I had interviewed for a full-time position where I currently teach. The job would have been a good one, but the workload was really heavy. As part-time faculty now, I can make good money, and relatively easily (lighter workload). By adding in a fourth part-time position, I actually increased my overall salary while maintaining the workload of just this one position. So I almost tripled my salary (2.5 times) without adding so many students and courses that I couldn't do a good job. It is weird to think of it this way, but the Lord provided a better solution to me. I will make more money, despite not having benefits and such. I will have to provide for myself as I do now, but I will have more freedom, less pressure, and less mandatory participation outside of teaching students. Thus, I will be able to do the grind, so to speak, for one purpose and that is to make really great money over the next 15 years. Most of my colleagues are looking for "career positions," and while that is great, at my age, it simply is not practical. My colleagues are in their early to mid-30s so they have 30 years left to earn that lucrative tenure-track position. In my mid-50s, I am only concerned with retirement. The Lord has provided a way for me to really hustle (which is what I prefer) and earn a solid retirement at the same time.
I am not sure if the reason why we are leasing is to help me manage my tax burden or if it is for ministry or the fact that I am going to be an independent contractor. I am thinking this is so, and as such, the Lord has made a way for me to be self-employed doing a job I love, all the while being free to manage His interests and desires. As I think about all of this change, I cannot but wonder what will be next year at this time. I mean, will I be here in Phoenix or someplace else? Since I will not be tied to one job, in one location, I can move where the Lord wants me to move for ministry. I can move to a place of His choosing, and I can realize the dream He has placed within my heart. I can move, settle, and engage in life in order to move forward with His plan for my life. Yes, I can see the future, and I can see that in time, I will be doing the very thing He has said to me to do. I will accomplish His will, I will pursue His purpose, and I will finish the plan He has for my life. He is good to me, so very good to me.

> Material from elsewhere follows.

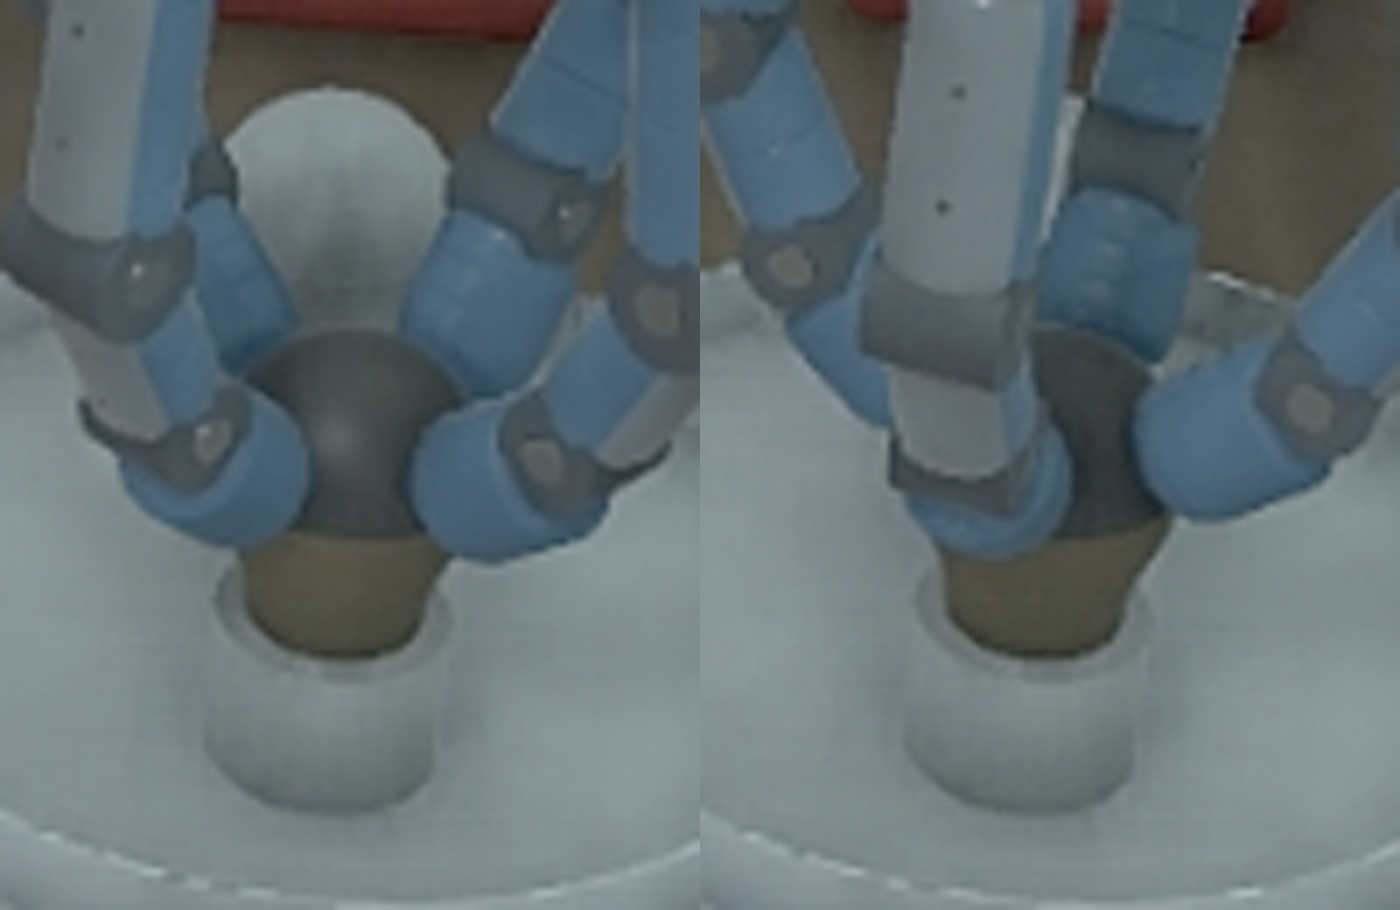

The Lord is good. He is careful, and He will lead us into the path that is successful. He will guide our steps so that we are moving forward, achieving His plans and purposes, and living the life He has prepared for us to live. The key is to not intervene, to not get in His way. We are to do His work. His way. According to His will. It is all about Him, and when we surrender, fully and completely surrender, we are able to experience the blessed freedom that comes from the Lord's leading, His guiding, and yes, His providing for each and every need we have in life. He is good to us, He is so very good to us! Selah!